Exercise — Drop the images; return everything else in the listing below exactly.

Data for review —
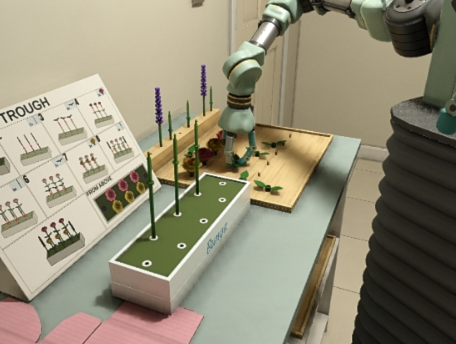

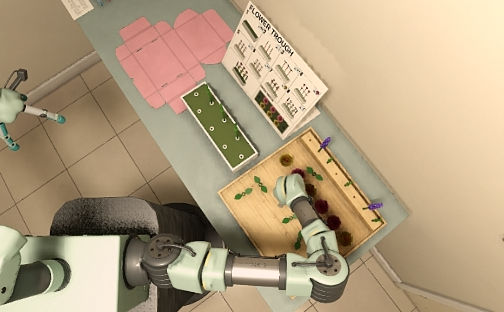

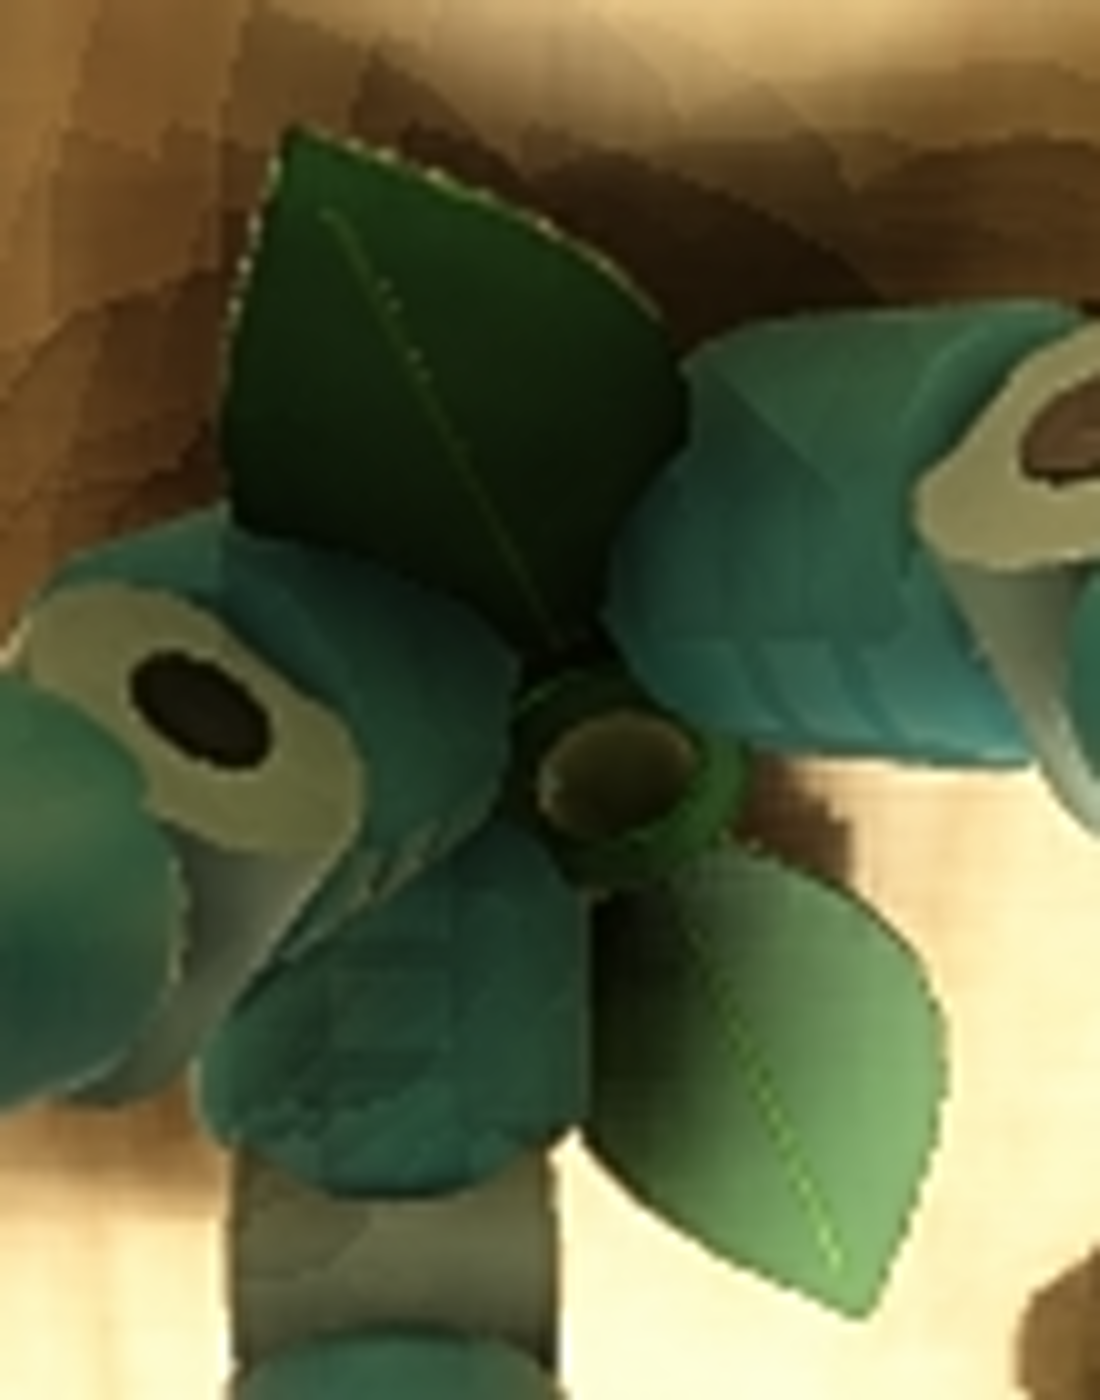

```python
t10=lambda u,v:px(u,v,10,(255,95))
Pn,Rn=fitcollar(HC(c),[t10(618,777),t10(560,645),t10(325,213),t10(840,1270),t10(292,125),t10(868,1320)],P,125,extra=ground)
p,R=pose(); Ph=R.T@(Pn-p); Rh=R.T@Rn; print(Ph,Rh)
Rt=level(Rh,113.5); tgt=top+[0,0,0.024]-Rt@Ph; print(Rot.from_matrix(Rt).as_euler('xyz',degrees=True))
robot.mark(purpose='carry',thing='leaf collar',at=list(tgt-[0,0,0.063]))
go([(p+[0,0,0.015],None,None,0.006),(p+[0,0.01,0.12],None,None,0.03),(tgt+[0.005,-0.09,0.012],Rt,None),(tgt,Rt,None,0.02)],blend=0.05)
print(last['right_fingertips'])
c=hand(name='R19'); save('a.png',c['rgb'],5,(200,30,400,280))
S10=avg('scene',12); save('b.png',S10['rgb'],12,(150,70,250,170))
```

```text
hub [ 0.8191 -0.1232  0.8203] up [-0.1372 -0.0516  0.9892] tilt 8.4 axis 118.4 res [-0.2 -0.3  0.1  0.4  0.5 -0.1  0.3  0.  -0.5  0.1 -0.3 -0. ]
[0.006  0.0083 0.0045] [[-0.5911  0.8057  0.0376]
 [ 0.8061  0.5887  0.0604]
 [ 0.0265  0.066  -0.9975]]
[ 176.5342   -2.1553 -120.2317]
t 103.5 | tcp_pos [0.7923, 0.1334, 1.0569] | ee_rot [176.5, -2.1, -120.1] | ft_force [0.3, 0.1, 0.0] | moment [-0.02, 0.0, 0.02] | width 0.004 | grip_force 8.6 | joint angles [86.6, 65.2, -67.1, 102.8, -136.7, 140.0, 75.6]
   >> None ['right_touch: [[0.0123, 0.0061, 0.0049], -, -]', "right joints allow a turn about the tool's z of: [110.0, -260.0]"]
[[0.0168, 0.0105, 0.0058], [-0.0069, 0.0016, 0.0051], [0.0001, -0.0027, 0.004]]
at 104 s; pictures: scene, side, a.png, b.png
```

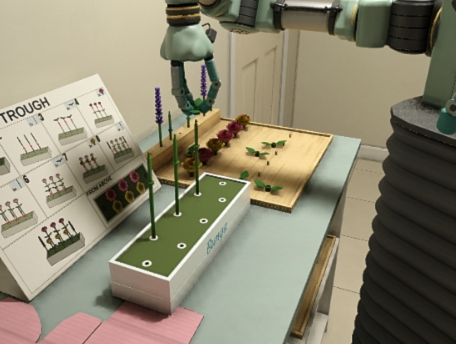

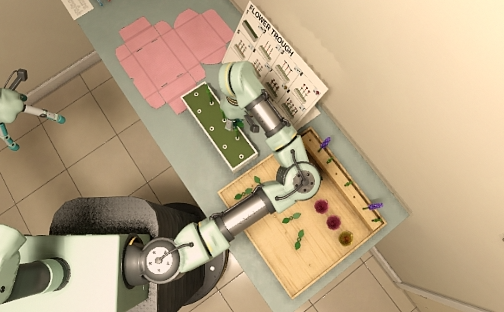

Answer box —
```python
t10=lambda u,v:px(u,v,10,(255,95))
Pn,Rn=fitcollar(HC(c),[t10(618,777),t10(560,645),t10(325,213),t10(840,1270),t10(292,125),t10(868,1320)],P,125,extra=ground)
p,R=pose(); Ph=R.T@(Pn-p); Rh=R.T@Rn; print(Ph,Rh)
Rt=level(Rh,113.5); tgt=top+[0,0,0.024]-Rt@Ph; print(Rot.from_matrix(Rt).as_euler('xyz',degrees=True))
robot.mark(purpose='carry',thing='leaf collar',at=list(tgt-[0,0,0.063]))
go([(p+[0,0,0.015],None,None,0.006),(p+[0,0.01,0.12],None,None,0.03),(tgt+[0.005,-0.09,0.012],Rt,None),(tgt,Rt,None,0.02)],blend=0.05)
print(last['right_fingertips'])
c=hand(name='R19'); save('a.png',c['rgb'],5,(200,30,400,280))
S10=avg('scene',12); save('b.png',S10['rgb'],12,(150,70,250,170))
```

```text
hub [ 0.8191 -0.1232  0.8203] up [-0.1372 -0.0516  0.9892] tilt 8.4 axis 118.4 res [-0.2 -0.3  0.1  0.4  0.5 -0.1  0.3  0.  -0.5  0.1 -0.3 -0. ]
[0.006  0.0083 0.0045] [[-0.5911  0.8057  0.0376]
 [ 0.8061  0.5887  0.0604]
 [ 0.0265  0.066  -0.9975]]
[ 176.5342   -2.1553 -120.2317]
t 103.5 | tcp_pos [0.7923, 0.1334, 1.0569] | ee_rot [176.5, -2.1, -120.1] | ft_force [0.3, 0.1, 0.0] | moment [-0.02, 0.0, 0.02] | width 0.004 | grip_force 8.6 | joint angles [86.6, 65.2, -67.1, 102.8, -136.7, 140.0, 75.6]
   >> None ['right_touch: [[0.0123, 0.0061, 0.0049], -, -]', "right joints allow a turn about the tool's z of: [110.0, -260.0]"]
[[0.0168, 0.0105, 0.0058], [-0.0069, 0.0016, 0.0051], [0.0001, -0.0027, 0.004]]
at 104 s; pictures: scene, side, a.png, b.png
```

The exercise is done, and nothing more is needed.